The Niners' 2--0 record won't convince everyone that the team has turned around. Skeptics will point out that the Cardinals, who had three receivers surpass 1,000 yards last season, were down to only one healthy wideout (Larry Fitzgerald) when the teams met in the opener. And Seattle, which kicked off on Sunday without six projected starters, lost four more to injury during the game: quarterback Matt Hasselbeck (ribs), linebacker Lofa Tatupu (hamstring), cornerback Josh Wilson (ankle) and right tackle Sean Locklear (ankle).
San Francisco also began the 2007 season 2--0 before losing eight straight games. While the Niners' upcoming schedule is not a murderers' row, it does begin with a trip to Minnesota this weekend to play the undefeated Vikings, who have led the league in run defense in each of the past three seasons and are certain to target Gore.
None of this matters to Singletary. When he put his team through a strenuous minicamp in March, his objective was to persuade the players that even when they feel they have nothing left to give, there's more in reserve. And that as they push themselves, they should bring along a teammate, because on Sundays the only support they have on the field is one another.
"If they're not taking us seriously, that's O.K.," Singletary says of other NFL teams. "They can keep doing that. We're going to continue to take ourselves seriously. We're going to continue to make steps each day. The most important thing for us is to go out each day and get better. If we can get a little bit better each day, we're going to get done what we need to."
Singletary's mission undoubtedly would be aided by the presence of Michael Crabtree, the record-setting Texas Tech wide receiver whom the Niners selected 10th in the draft last April. But the two sides have been unable to come to terms on a contract, and Crabtree is said to be prepared to sit out the season and reenter the draft next year.
"I think this young man is really misconstrued," Singletary says of Crabtree, who is seeking a contract comparable to the five-year, $23.5 million deal Oakland gave to the seventh pick, wideout Darrius Heyward-Bey from Maryland. "I had a chance to see his heart when we met before the draft and in the first minicamp, when he was trying to run routes and he shouldn't have been because of his [surgically repaired left] foot. He was standing over there about to cry because I wouldn't let him run routes. The guy is a competitor. I would love to have Michael Crabtree, but I want him the right way. If he's meant to be here, he'll be here."

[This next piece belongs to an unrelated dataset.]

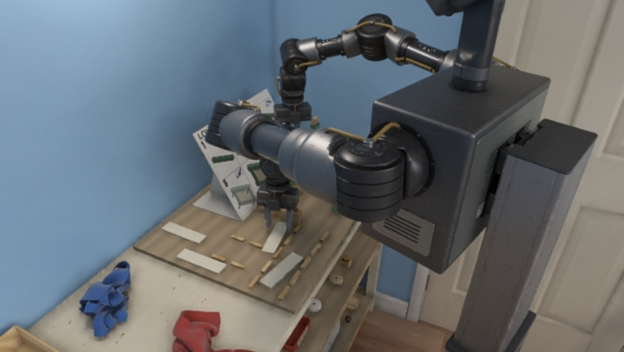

People within the 49ers' organization say that one of Singletary's strengths is his commitment to helping his players succeed beyond the football field. He preaches the importance of character and judges people based on what he sees, not what he has heard.

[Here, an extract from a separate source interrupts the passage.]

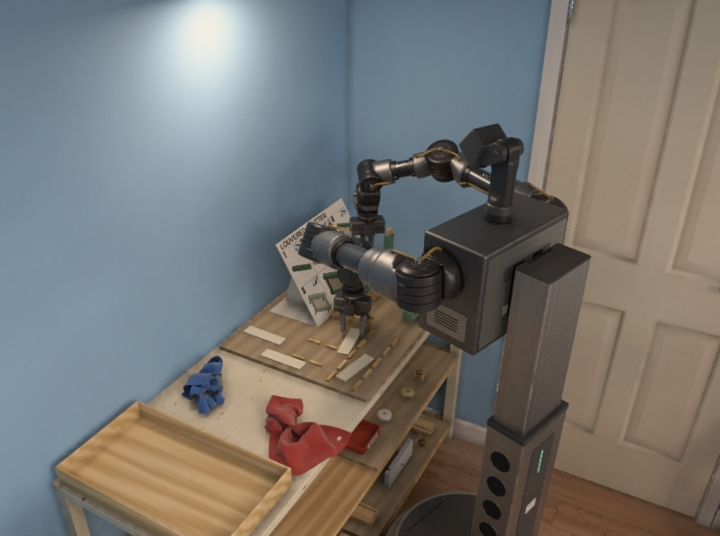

Davis is a case in point. The No. 6 pick, out of Maryland, in 2006, he quickly developed a reputation as a hothead and me-first player whose performance didn't match his self-image. But Davis has matured so much in the 11 months since Singletary sent him to the showers—no more fights in practice, no more look-at-me first-down signals, no more costly penalties—that earlier this month Singletary named him a team captain.
"Mike Singletary is a very emotional guy," says Davis. "He cares. I had to learn about him, and he had to learn about me. We had to get on the same page. I wanted to win and I wanted to be good, and he wanted to win and he wanted us to be a team. He didn't want any individuals. He made me realize and accept the simple fact that there are no individuals on a team."
Says Singletary, "In my life, I've always wanted to get a group of men together who have a common thought, common goal. I don't care who they are. But if those men can come together, check their egos at the door and honestly care about each other for more than what they do on the field, I think something very special can be created."